Take, for example, product recalls. Anyone who manufactures anything should, if they are prudent, be prepared for a recall. That announcement doesn’t have to be a crisis. Any reasonable manufacturer will have had a spokesperson, key messages and contingency plans already in place.
Why? It’s a fundamental fact – if you make something, it stands to common sense and logic that eventually, something will go wrong. That doesn’t make you a corporate villain. It makes you entirely normal.
But what does an organization do in the event of a ‘true’ crisis? A ‘true’ crisis is an event that no one could reasonably foresee, and has tremendously damaging consequences. The term “Black Swan Theory” comes to mind.
Volcanic ash clouds shutting down European airports? That’s a black swan. Terrorists bombing the World Trade Centre? Black swan. On a smaller level, discovering your business partner and supplier had a factory explosion, or that your accountant was secretly Russian mafia could qualify. It doesn’t matter WHAT it is, it matters THAT it is both unexpected and catastrophic.
What’s the key to communicating through a black swan? I call it the shampoo model: Lather, Rinse, and Repeat.
Lather:
Figure out who you need to talk to. Cast a wide net, and figure out how to reach them.
There are obvious target audiences. Customers are a given. Mainstream media. Shareholders. But don’t forget regulatory authorities, next door neighbours, or even your competitors. Leave no stone unturned, and no stakeholder uninformed, especially if that stakeholder has access to a microphone. Three days after Toyota announced massive, unprecedented recalls, there wasn’t a single word from Toyota with key messages available for the 81,000 fans on their Facebook page. That’s 81,000 potential spokespeople who were ignored.
Different audiences require different tools. A mass email may work for one group, a dedicated website for another, one-on-one phone calls for a third. The important point is to figure out who, and how.
Rinse
Often times in the midst of a true crisis, reliable information is hard to ascertain. Use this fact as a help, not a hindrance.
In the days immediately following 9-11, New York Mayor Rudolph Giuliani had a simple but brutally effective communications model. “Here is what we know, here is what we don’t know, and here is where you can go for more information.”

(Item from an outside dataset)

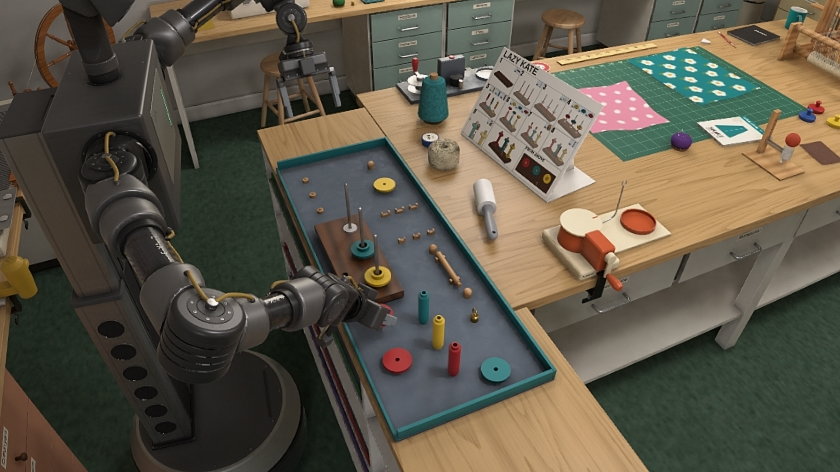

By acknowledging both the facts and the unknowns, Giuliani established himself as the ‘go to’ source for information and reassurance in the event of a crisis. Acknowledging you don’t know something establishes yourself as even more credible in the eyes of an audience which reasonably doesn’t expect you to have information in the first place.
Repeat
There is no such thing as a news cycle anymore. You’re reading this online. Chances are good that most of you will have read at least one piece of online news in the 6 hours before or after reading this note.
Online news doesn’t have deadlines. Cable news doesn’t have deadlines. News radio doesn’t have deadlines. And if your black swan is news worthy to the public at large, even normal media outlets will cut into an episode of “The Brady Bunch” to bring news about a major news story.
News is constantly changing. So should your key message. Don’t make the perfect the enemy of the good – get out there and start communicating.
Remember – if they’re talking about you, you can leave the corporate spokesperson job to one of two people – someone whom you’ve picked, or someone whom the media picks. Do you really need to guess which one is better?
Ultimately, this is all about living to communicate another day. Delivering information on your own terms leaves you alive and in a position to build trust and credibility later. Get the information out poorly, and you may discover that the swan is only black because of the tar in its feathers.